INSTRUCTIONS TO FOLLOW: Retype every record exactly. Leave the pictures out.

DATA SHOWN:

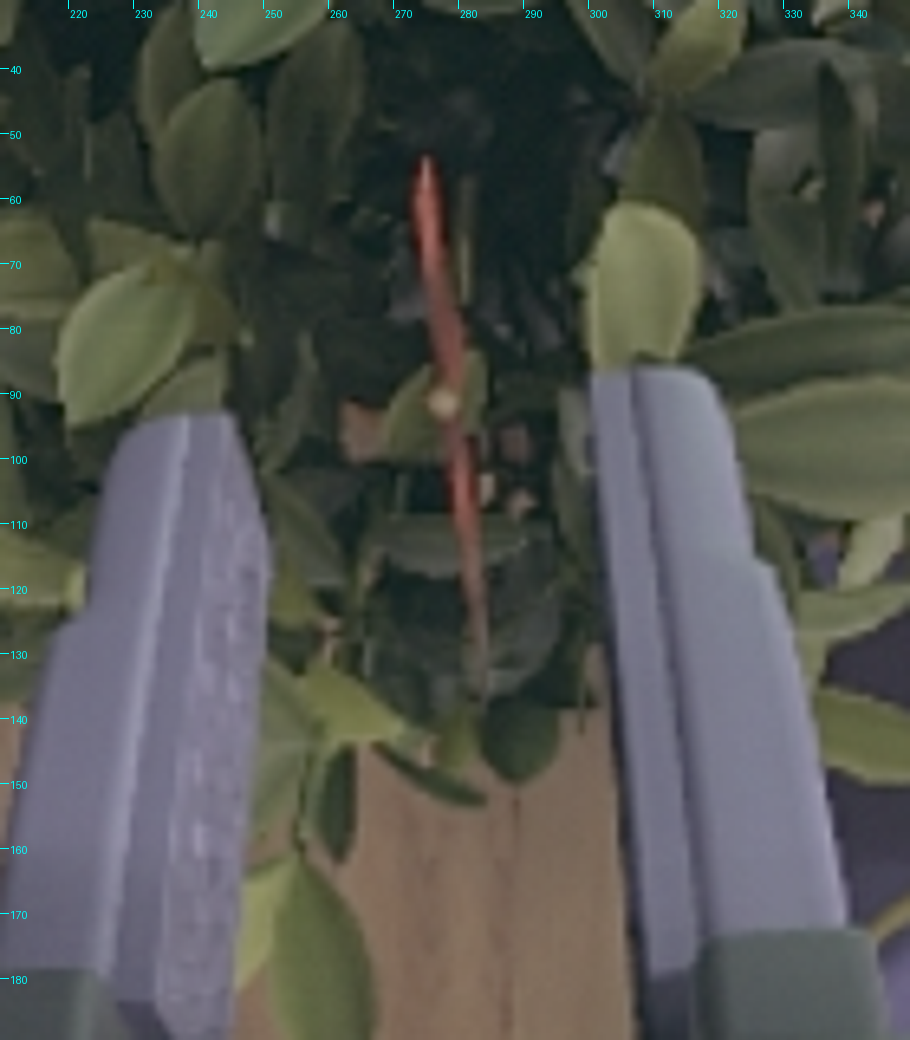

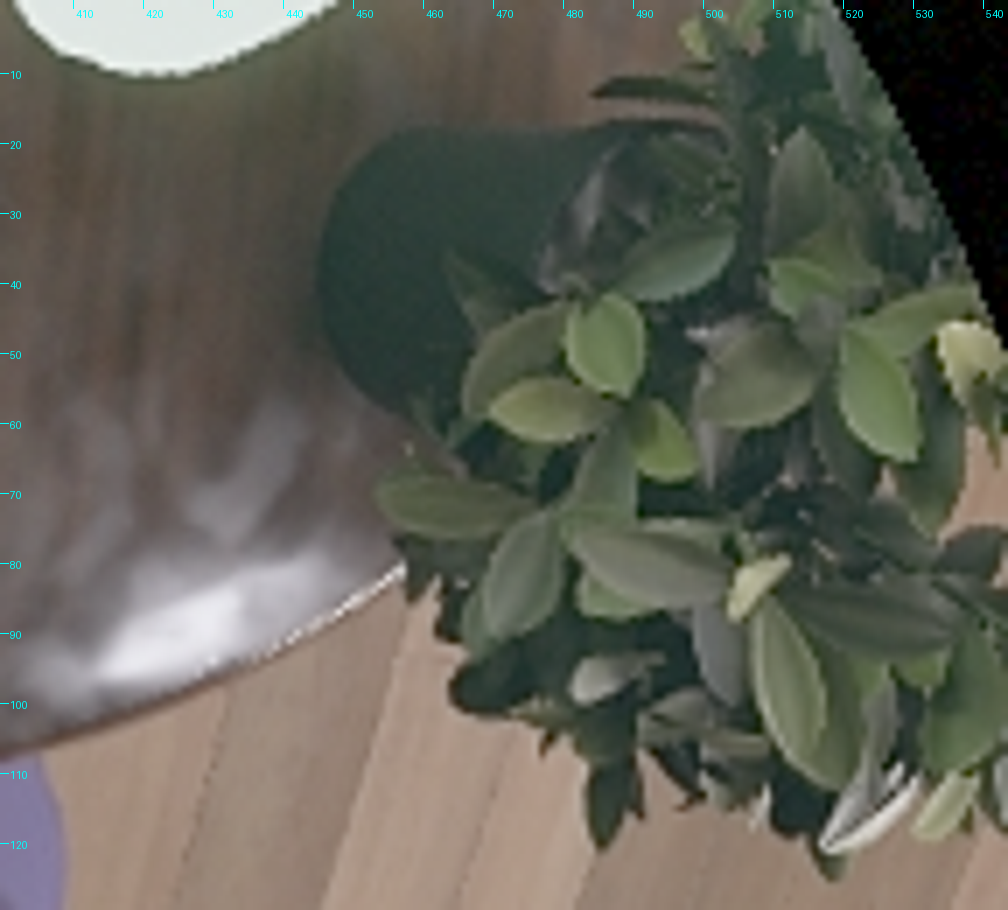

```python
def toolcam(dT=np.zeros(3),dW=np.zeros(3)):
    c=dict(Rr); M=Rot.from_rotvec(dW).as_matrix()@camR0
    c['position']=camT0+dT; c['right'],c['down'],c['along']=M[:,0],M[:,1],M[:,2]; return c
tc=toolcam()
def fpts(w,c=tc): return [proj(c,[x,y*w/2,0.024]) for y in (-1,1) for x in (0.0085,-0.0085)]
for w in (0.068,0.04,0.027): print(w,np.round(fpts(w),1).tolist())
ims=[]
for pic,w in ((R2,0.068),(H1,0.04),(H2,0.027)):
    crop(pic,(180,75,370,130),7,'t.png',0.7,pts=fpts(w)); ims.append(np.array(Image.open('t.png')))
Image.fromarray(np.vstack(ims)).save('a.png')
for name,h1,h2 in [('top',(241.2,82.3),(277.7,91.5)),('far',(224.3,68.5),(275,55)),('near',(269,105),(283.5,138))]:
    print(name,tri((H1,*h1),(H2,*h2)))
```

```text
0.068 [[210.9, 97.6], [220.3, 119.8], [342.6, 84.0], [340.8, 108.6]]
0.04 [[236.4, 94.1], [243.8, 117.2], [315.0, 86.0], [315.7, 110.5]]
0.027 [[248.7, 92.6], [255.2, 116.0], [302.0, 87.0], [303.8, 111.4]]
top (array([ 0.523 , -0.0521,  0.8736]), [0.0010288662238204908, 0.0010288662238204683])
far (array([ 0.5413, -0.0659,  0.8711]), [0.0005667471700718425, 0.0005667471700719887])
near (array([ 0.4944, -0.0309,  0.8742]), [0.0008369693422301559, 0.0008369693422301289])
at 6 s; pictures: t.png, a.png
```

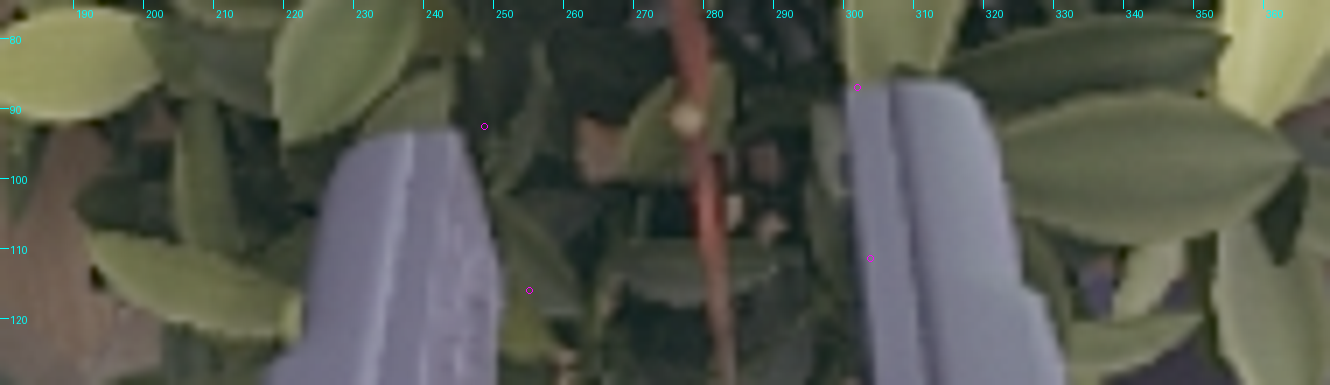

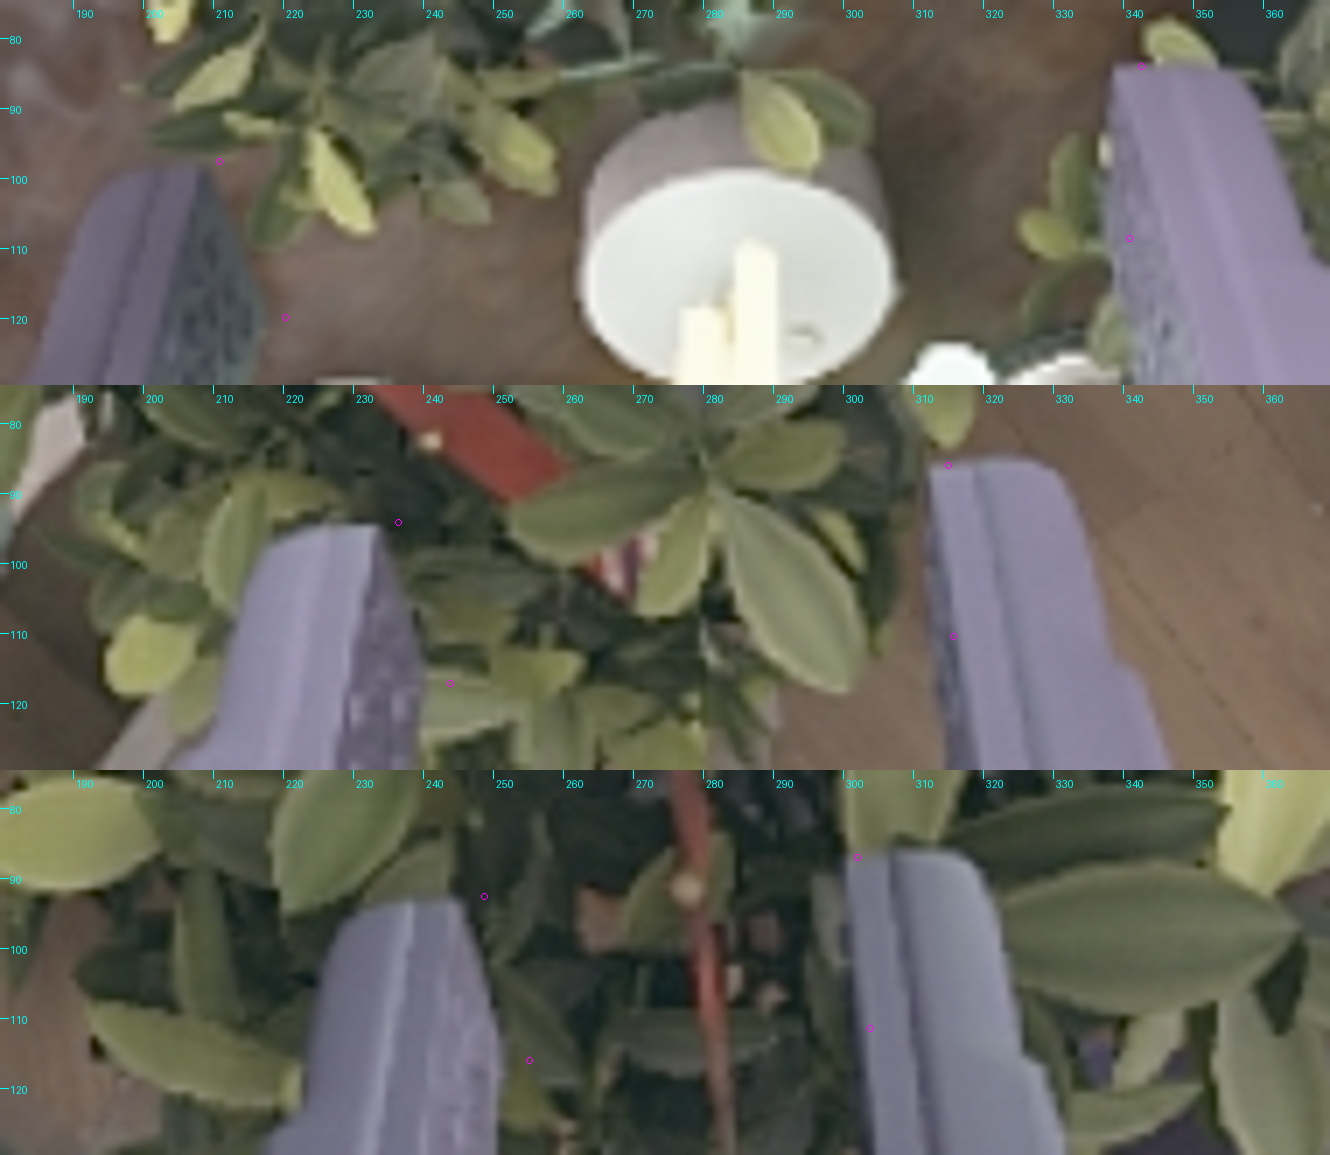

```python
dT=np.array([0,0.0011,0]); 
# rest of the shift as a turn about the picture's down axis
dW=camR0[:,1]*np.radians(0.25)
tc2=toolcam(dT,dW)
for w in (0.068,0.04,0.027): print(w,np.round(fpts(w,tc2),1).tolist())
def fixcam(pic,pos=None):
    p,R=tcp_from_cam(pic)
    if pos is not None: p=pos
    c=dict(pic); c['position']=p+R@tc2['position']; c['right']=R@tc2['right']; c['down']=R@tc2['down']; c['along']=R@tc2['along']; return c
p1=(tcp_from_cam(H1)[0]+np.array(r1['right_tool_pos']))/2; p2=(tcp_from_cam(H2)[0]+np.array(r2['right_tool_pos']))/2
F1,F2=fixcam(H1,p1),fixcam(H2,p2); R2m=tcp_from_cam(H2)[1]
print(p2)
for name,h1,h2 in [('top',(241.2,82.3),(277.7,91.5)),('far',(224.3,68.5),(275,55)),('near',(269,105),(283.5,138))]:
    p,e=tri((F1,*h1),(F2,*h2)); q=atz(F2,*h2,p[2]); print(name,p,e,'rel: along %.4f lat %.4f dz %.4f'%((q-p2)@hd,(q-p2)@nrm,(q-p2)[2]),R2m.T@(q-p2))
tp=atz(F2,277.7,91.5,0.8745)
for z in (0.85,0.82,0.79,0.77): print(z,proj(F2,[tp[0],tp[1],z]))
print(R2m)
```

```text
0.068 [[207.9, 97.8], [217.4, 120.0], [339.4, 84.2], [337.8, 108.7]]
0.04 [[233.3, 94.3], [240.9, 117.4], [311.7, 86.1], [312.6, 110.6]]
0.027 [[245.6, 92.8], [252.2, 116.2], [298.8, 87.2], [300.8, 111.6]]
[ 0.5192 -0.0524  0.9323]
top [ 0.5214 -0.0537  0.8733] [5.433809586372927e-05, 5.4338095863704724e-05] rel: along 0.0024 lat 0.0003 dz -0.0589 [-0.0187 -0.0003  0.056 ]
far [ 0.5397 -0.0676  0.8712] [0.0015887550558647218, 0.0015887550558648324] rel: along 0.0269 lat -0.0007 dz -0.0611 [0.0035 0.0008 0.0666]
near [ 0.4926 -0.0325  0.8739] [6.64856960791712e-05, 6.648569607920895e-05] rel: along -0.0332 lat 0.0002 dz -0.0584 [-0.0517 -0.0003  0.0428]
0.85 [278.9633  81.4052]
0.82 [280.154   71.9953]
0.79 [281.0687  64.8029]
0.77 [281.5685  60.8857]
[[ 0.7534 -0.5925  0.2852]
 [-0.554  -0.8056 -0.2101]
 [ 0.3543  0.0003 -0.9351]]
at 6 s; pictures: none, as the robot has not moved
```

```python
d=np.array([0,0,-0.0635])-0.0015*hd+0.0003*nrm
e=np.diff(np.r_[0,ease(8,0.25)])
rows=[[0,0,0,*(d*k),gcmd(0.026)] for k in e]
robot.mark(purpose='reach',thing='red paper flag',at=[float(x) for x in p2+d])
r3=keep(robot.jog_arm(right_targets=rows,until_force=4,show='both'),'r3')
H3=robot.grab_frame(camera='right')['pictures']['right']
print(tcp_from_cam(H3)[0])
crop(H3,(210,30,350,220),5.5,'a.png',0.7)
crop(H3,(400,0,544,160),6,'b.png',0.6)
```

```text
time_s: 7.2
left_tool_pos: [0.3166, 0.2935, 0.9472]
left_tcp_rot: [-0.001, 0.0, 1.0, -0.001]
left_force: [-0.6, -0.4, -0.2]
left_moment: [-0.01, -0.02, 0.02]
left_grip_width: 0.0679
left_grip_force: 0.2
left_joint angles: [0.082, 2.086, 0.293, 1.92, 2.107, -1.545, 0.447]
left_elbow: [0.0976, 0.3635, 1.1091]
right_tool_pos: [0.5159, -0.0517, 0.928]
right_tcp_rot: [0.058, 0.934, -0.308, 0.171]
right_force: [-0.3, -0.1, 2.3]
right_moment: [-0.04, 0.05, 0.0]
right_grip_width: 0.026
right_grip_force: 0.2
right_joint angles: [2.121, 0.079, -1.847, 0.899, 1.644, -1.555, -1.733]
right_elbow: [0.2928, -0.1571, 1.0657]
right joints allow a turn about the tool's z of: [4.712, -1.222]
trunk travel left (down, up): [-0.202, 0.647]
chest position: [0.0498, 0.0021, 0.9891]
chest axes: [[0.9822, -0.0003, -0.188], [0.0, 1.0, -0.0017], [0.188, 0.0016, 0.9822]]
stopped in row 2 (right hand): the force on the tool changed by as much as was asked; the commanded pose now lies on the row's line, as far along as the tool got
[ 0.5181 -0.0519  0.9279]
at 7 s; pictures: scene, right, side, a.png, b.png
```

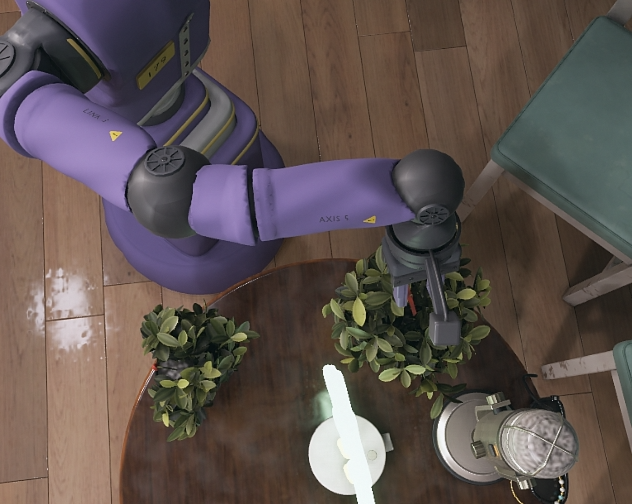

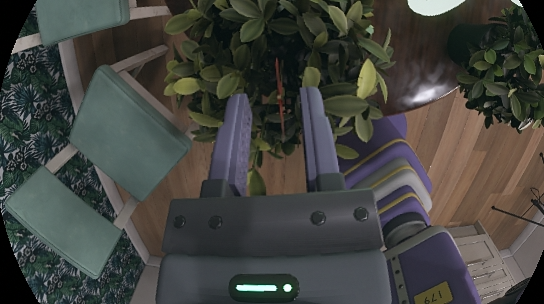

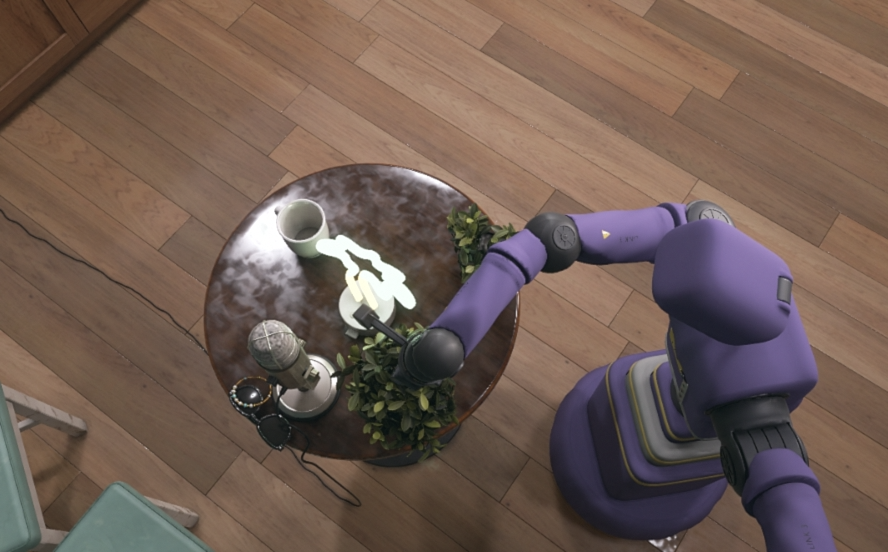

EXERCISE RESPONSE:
```python
def toolcam(dT=np.zeros(3),dW=np.zeros(3)):
    c=dict(Rr); M=Rot.from_rotvec(dW).as_matrix()@camR0
    c['position']=camT0+dT; c['right'],c['down'],c['along']=M[:,0],M[:,1],M[:,2]; return c
tc=toolcam()
def fpts(w,c=tc): return [proj(c,[x,y*w/2,0.024]) for y in (-1,1) for x in (0.0085,-0.0085)]
for w in (0.068,0.04,0.027): print(w,np.round(fpts(w),1).tolist())
ims=[]
for pic,w in ((R2,0.068),(H1,0.04),(H2,0.027)):
    crop(pic,(180,75,370,130),7,'t.png',0.7,pts=fpts(w)); ims.append(np.array(Image.open('t.png')))
Image.fromarray(np.vstack(ims)).save('a.png')
for name,h1,h2 in [('top',(241.2,82.3),(277.7,91.5)),('far',(224.3,68.5),(275,55)),('near',(269,105),(283.5,138))]:
    print(name,tri((H1,*h1),(H2,*h2)))
```

```text
0.068 [[210.9, 97.6], [220.3, 119.8], [342.6, 84.0], [340.8, 108.6]]
0.04 [[236.4, 94.1], [243.8, 117.2], [315.0, 86.0], [315.7, 110.5]]
0.027 [[248.7, 92.6], [255.2, 116.0], [302.0, 87.0], [303.8, 111.4]]
top (array([ 0.523 , -0.0521,  0.8736]), [0.0010288662238204908, 0.0010288662238204683])
far (array([ 0.5413, -0.0659,  0.8711]), [0.0005667471700718425, 0.0005667471700719887])
near (array([ 0.4944, -0.0309,  0.8742]), [0.0008369693422301559, 0.0008369693422301289])
at 6 s; pictures: t.png, a.png
```



```python
dT=np.array([0,0.0011,0]); 
# rest of the shift as a turn about the picture's down axis
dW=camR0[:,1]*np.radians(0.25)
tc2=toolcam(dT,dW)
for w in (0.068,0.04,0.027): print(w,np.round(fpts(w,tc2),1).tolist())
def fixcam(pic,pos=None):
    p,R=tcp_from_cam(pic)
    if pos is not None: p=pos
    c=dict(pic); c['position']=p+R@tc2['position']; c['right']=R@tc2['right']; c['down']=R@tc2['down']; c['along']=R@tc2['along']; return c
p1=(tcp_from_cam(H1)[0]+np.array(r1['right_tool_pos']))/2; p2=(tcp_from_cam(H2)[0]+np.array(r2['right_tool_pos']))/2
F1,F2=fixcam(H1,p1),fixcam(H2,p2); R2m=tcp_from_cam(H2)[1]
print(p2)
for name,h1,h2 in [('top',(241.2,82.3),(277.7,91.5)),('far',(224.3,68.5),(275,55)),('near',(269,105),(283.5,138))]:
    p,e=tri((F1,*h1),(F2,*h2)); q=atz(F2,*h2,p[2]); print(name,p,e,'rel: along %.4f lat %.4f dz %.4f'%((q-p2)@hd,(q-p2)@nrm,(q-p2)[2]),R2m.T@(q-p2))
tp=atz(F2,277.7,91.5,0.8745)
for z in (0.85,0.82,0.79,0.77): print(z,proj(F2,[tp[0],tp[1],z]))
print(R2m)
```

```text
0.068 [[207.9, 97.8], [217.4, 120.0], [339.4, 84.2], [337.8, 108.7]]
0.04 [[233.3, 94.3], [240.9, 117.4], [311.7, 86.1], [312.6, 110.6]]
0.027 [[245.6, 92.8], [252.2, 116.2], [298.8, 87.2], [300.8, 111.6]]
[ 0.5192 -0.0524  0.9323]
top [ 0.5214 -0.0537  0.8733] [5.433809586372927e-05, 5.4338095863704724e-05] rel: along 0.0024 lat 0.0003 dz -0.0589 [-0.0187 -0.0003  0.056 ]
far [ 0.5397 -0.0676  0.8712] [0.0015887550558647218, 0.0015887550558648324] rel: along 0.0269 lat -0.0007 dz -0.0611 [0.0035 0.0008 0.0666]
near [ 0.4926 -0.0325  0.8739] [6.64856960791712e-05, 6.648569607920895e-05] rel: along -0.0332 lat 0.0002 dz -0.0584 [-0.0517 -0.0003  0.0428]
0.85 [278.9633  81.4052]
0.82 [280.154   71.9953]
0.79 [281.0687  64.8029]
0.77 [281.5685  60.8857]
[[ 0.7534 -0.5925  0.2852]
 [-0.554  -0.8056 -0.2101]
 [ 0.3543  0.0003 -0.9351]]
at 6 s; pictures: none, as the robot has not moved
```

```python
d=np.array([0,0,-0.0635])-0.0015*hd+0.0003*nrm
e=np.diff(np.r_[0,ease(8,0.25)])
rows=[[0,0,0,*(d*k),gcmd(0.026)] for k in e]
robot.mark(purpose='reach',thing='red paper flag',at=[float(x) for x in p2+d])
r3=keep(robot.jog_arm(right_targets=rows,until_force=4,show='both'),'r3')
H3=robot.grab_frame(camera='right')['pictures']['right']
print(tcp_from_cam(H3)[0])
crop(H3,(210,30,350,220),5.5,'a.png',0.7)
crop(H3,(400,0,544,160),6,'b.png',0.6)
```

```text
time_s: 7.2
left_tool_pos: [0.3166, 0.2935, 0.9472]
left_tcp_rot: [-0.001, 0.0, 1.0, -0.001]
left_force: [-0.6, -0.4, -0.2]
left_moment: [-0.01, -0.02, 0.02]
left_grip_width: 0.0679
left_grip_force: 0.2
left_joint angles: [0.082, 2.086, 0.293, 1.92, 2.107, -1.545, 0.447]
left_elbow: [0.0976, 0.3635, 1.1091]
right_tool_pos: [0.5159, -0.0517, 0.928]
right_tcp_rot: [0.058, 0.934, -0.308, 0.171]
right_force: [-0.3, -0.1, 2.3]
right_moment: [-0.04, 0.05, 0.0]
right_grip_width: 0.026
right_grip_force: 0.2
right_joint angles: [2.121, 0.079, -1.847, 0.899, 1.644, -1.555, -1.733]
right_elbow: [0.2928, -0.1571, 1.0657]
right joints allow a turn about the tool's z of: [4.712, -1.222]
trunk travel left (down, up): [-0.202, 0.647]
chest position: [0.0498, 0.0021, 0.9891]
chest axes: [[0.9822, -0.0003, -0.188], [0.0, 1.0, -0.0017], [0.188, 0.0016, 0.9822]]
stopped in row 2 (right hand): the force on the tool changed by as much as was asked; the commanded pose now lies on the row's line, as far along as the tool got
[ 0.5181 -0.0519  0.9279]
at 7 s; pictures: scene, right, side, a.png, b.png
```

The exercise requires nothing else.